Is shopping on the curriculum?

I know I was talking about not buying stuff on the blog last time but with home educating there were always a few essentials we went out for and it put me in mind of this story.

It was a typical home educating day – while back now I admit but as clear in my mind as it ever was. And that was because of the horrible git in the lift!

It was an out-of-the-house day. Very essential. We’d needed a library trip; we were loaded with books. We’d also been looking at buying a couple of books to learn from, which the kids had fallen in love with in the book shop. We needed some groceries anyway and then we’d got a trip to the park planned for outdoor lunch, exercise, a clamber on the apparatus there and observation of anything wild that came up. It always does.

So laden down with our stuff, picnic included, we were in the lift on our way down from the book department. Standing in there was an elderly chap looking down on us from his great height with clear disapproval.

Now quite often when we were out and about we’d get a smile for the kids from people who we came across. A look of interest. Maybe a gentle chat or enquiry. Today it was different. Today it was term time and my children were clearly not in school. Today this chap was clearly not pleased.

He ignored me, looked accusingly at the girls and said ‘Not in school today?’

Before I could answer my eldest pipes up confidently and proudly, hugging her books to her, ‘No we’re home educated.’ I was so pleased to see how she’d grown – she’d never done this before.

Again he directly ignored me and confronted her, with a cross tone and a glaring eye and said; ‘Shopping on the curriculum is it?’

She deflated like a spent balloon and that old oppressed and guilty look she wore in school – eradicated since we’d been home educating – fell back onto her face at his intended put-down.

I’m not usually a violent person but quite frankly I could have smashed his face in!

‘Actually, shopping is very educational,’ I retorted. And the lift doors opened and we parted before there was any time to argue the point further. Not that I probably would have bothered as you know how pointless it is against some people’s narrow minded ignorance.

I was so upset. Mostly because of the attack on my child by this arrogant bully who obviously thought he had some kind of authority and licence.

Happily, most people we came across when out were fairly interested. ( I think I describe some of the comments in ‘A Funny Kind of Education’) But way back then, when home education was still fairly unheard of, people were more suspicious. In fact you could easily feel that you shouldn’t have your kids out in public in term time as if they weren’t fit to be seen; they should be tidied away in school.

If there’s one thing this awful pandemic has done for us it’s brought home schooling to the fore.
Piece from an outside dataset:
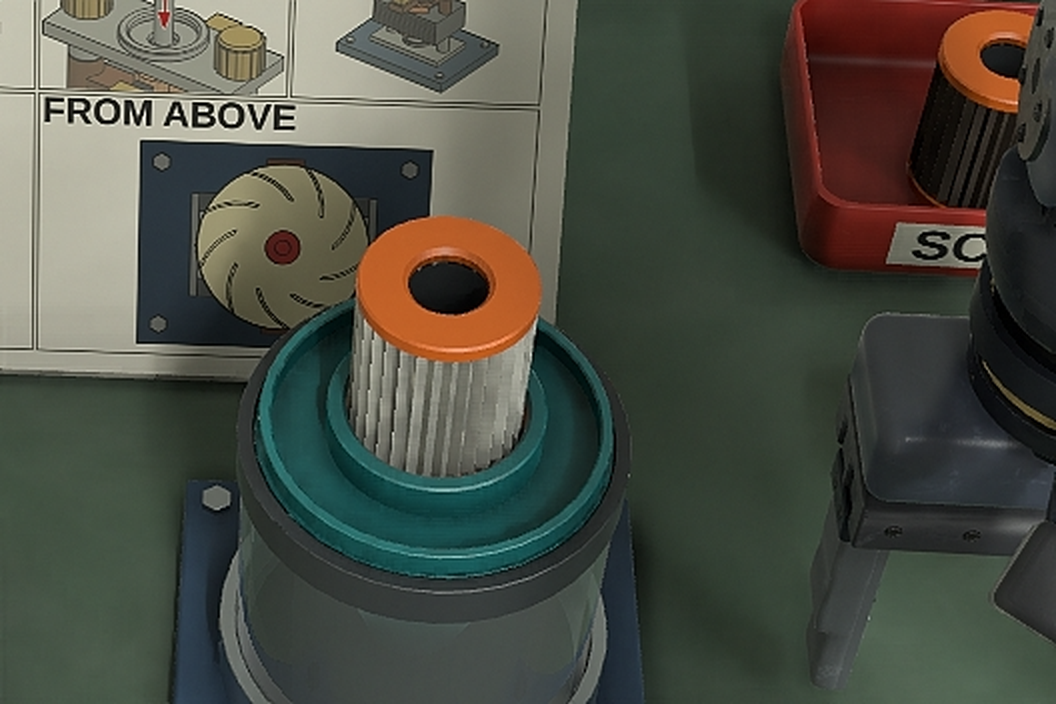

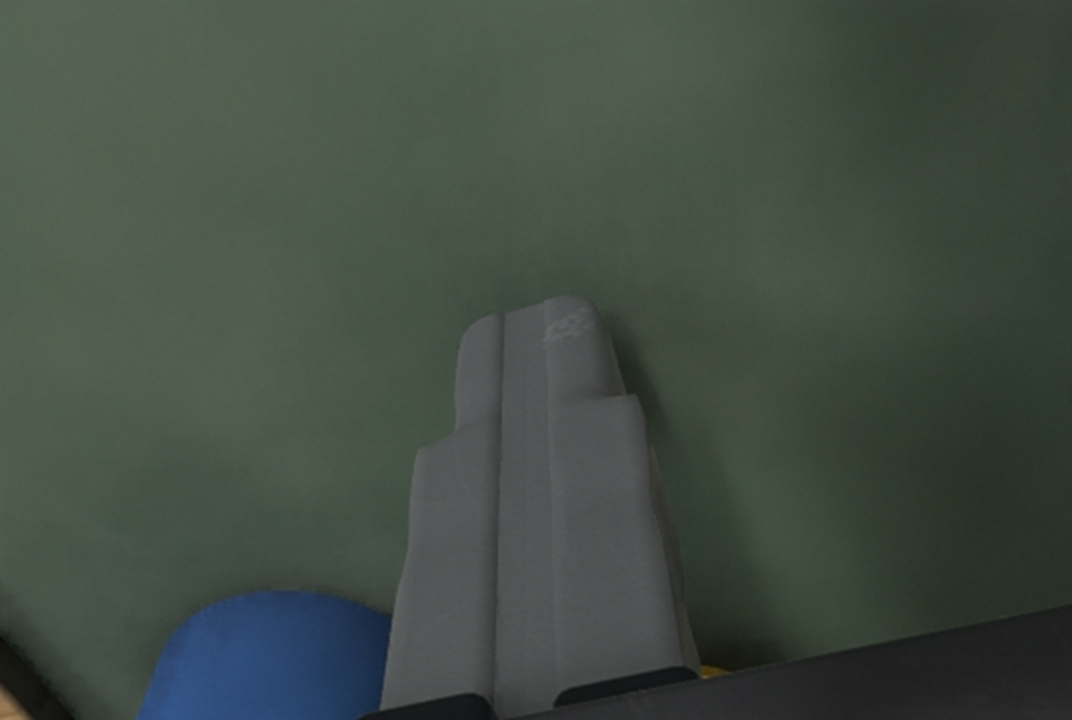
It’s much more recognised and possibly even understood better by thousands more than way back then. It’s certainly opened people’s eyes and minds to an approach to education that although unfamiliar, is totally workable, successful and a life saver for many children who through no fault of their own do not thrive in school. Not to mention the fact it’s encouraged more parents to question the awful flaws in schooling and the system.

Let’s hope this will be one positive outcome of the pandemic that will remain for good and continue to grow. And those parents who choose to home educate (and I don’t mean do school-at-home as many were forced to do during Lockdown) are supported in that decision. And whatever approach one chooses it is less divisive than it has been as understanding expands.

And actually – shopping is educational as it supports many concepts of the curriculum if you delve into it’s diverse subject matter with an investigative mind; maths, science, environment, origins, language, vocabulary, design… it’s all in there in various forms. So put it on your curriculum, get out as much as you can, try not to actually buy too much stuff and good luck with those you come into contact with!

Lots of investigative learning possible from just a basket of shopping!

6 thoughts on “Is shopping on the curriculum?

  1. It is always great to involve children with shopping and not just from a budgeting or cookery aspect which are probably the two obvious things that come to mind – as you say it’s a really diverse subject area which is bursting with life skills learning. We have had a lot of fun discovering where our food shopping has originated from, for instance. It took twice as long to shop but I think it taught me a lot, too.

  2. Once when out shopping the lady at the checkout asked the no school today question and my daughter told her all about her baking project and how we were there to buy our ingredients. The checkout lady said how nice it was to see children learning to shop with their parents and told us all about the school fieldtrip who had just left the store, where yr10 got to go shopping with their teacher as they woudn’t know how, otherwise. So yes, shopping is on the curriculum.

  3. Maybe in his working years he was a “Wag Man” as they used to be put (someone paid by the local authorities to look for kids not in school). You handled it well by not hitting him. I wonder if there could be a card given to such persons, those who Homeschool could give to those persons who think they’ve the right to butt in. Maybe you know the right words to put on them?